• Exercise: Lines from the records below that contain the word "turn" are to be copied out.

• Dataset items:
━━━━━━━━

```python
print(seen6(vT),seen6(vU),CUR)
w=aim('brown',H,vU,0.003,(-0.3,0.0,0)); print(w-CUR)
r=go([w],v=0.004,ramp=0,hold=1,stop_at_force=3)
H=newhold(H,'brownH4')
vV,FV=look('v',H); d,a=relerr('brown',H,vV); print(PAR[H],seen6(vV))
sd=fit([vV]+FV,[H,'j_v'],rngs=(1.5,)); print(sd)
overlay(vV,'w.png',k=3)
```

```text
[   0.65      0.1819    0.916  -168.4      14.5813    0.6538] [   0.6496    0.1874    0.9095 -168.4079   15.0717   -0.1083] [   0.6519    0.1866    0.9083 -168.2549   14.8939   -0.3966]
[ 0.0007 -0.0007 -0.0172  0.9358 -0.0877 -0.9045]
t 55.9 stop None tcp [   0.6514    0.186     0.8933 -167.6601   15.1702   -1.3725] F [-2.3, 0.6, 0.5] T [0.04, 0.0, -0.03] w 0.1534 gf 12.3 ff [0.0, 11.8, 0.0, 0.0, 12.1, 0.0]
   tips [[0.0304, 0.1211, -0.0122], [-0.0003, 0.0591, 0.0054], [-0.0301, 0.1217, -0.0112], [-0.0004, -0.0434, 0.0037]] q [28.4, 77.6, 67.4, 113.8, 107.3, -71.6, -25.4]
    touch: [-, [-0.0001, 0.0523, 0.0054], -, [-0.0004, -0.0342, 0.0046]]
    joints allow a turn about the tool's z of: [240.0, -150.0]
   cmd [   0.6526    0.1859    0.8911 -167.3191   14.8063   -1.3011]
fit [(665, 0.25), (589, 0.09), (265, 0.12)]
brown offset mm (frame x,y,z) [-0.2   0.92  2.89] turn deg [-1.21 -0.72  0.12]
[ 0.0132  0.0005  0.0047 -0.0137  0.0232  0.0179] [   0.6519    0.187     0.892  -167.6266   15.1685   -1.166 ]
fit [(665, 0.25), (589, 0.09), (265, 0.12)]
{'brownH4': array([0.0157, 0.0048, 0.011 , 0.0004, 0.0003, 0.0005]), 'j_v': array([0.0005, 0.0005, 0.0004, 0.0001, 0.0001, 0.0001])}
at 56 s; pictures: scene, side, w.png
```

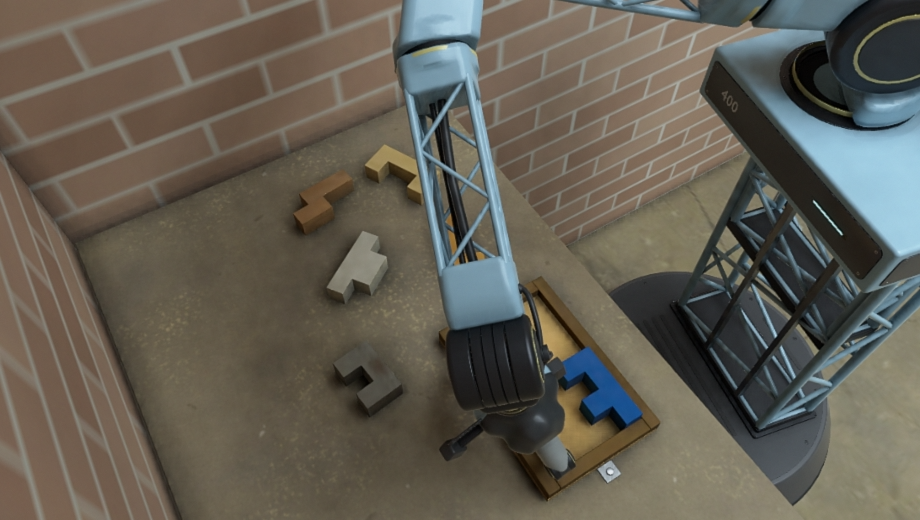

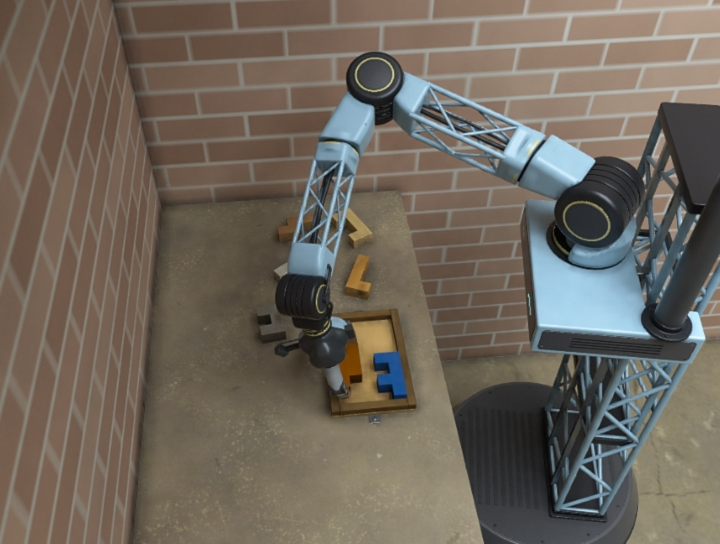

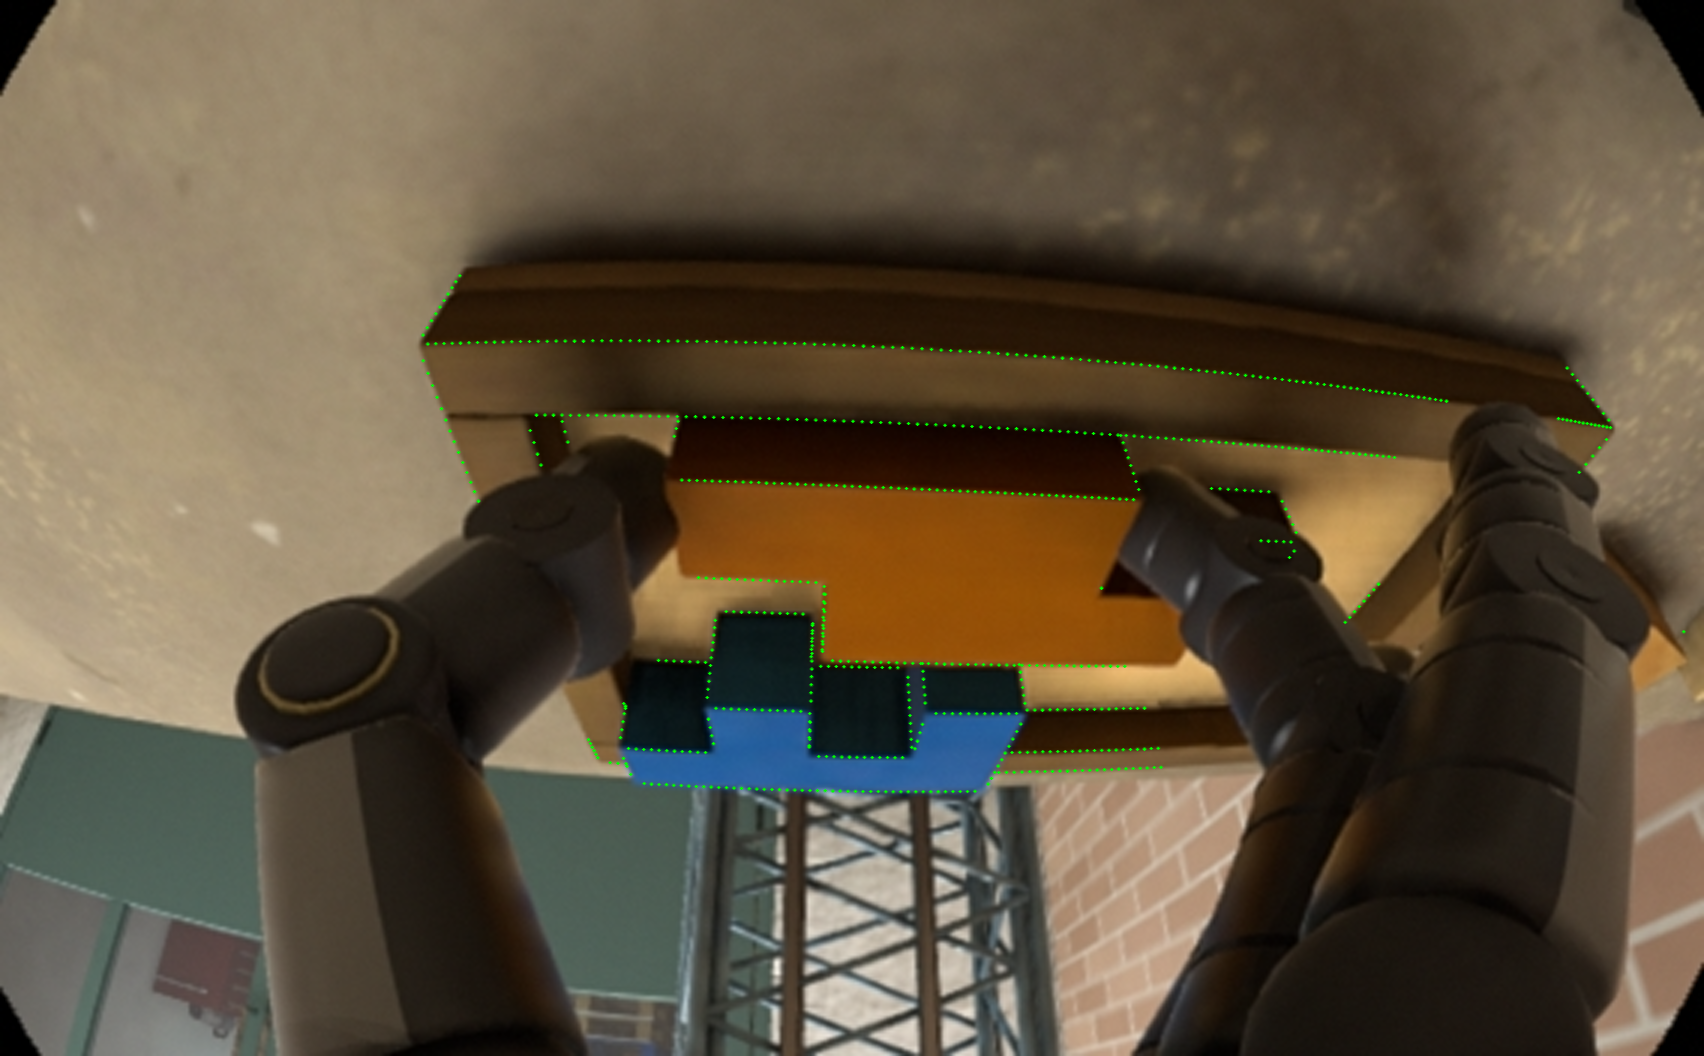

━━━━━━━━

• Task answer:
    joints allow a turn about the tool's z of: [240.0, -150.0]
brown offset mm (frame x,y,z) [-0.2   0.92  2.89] turn deg [-1.21 -0.72  0.12]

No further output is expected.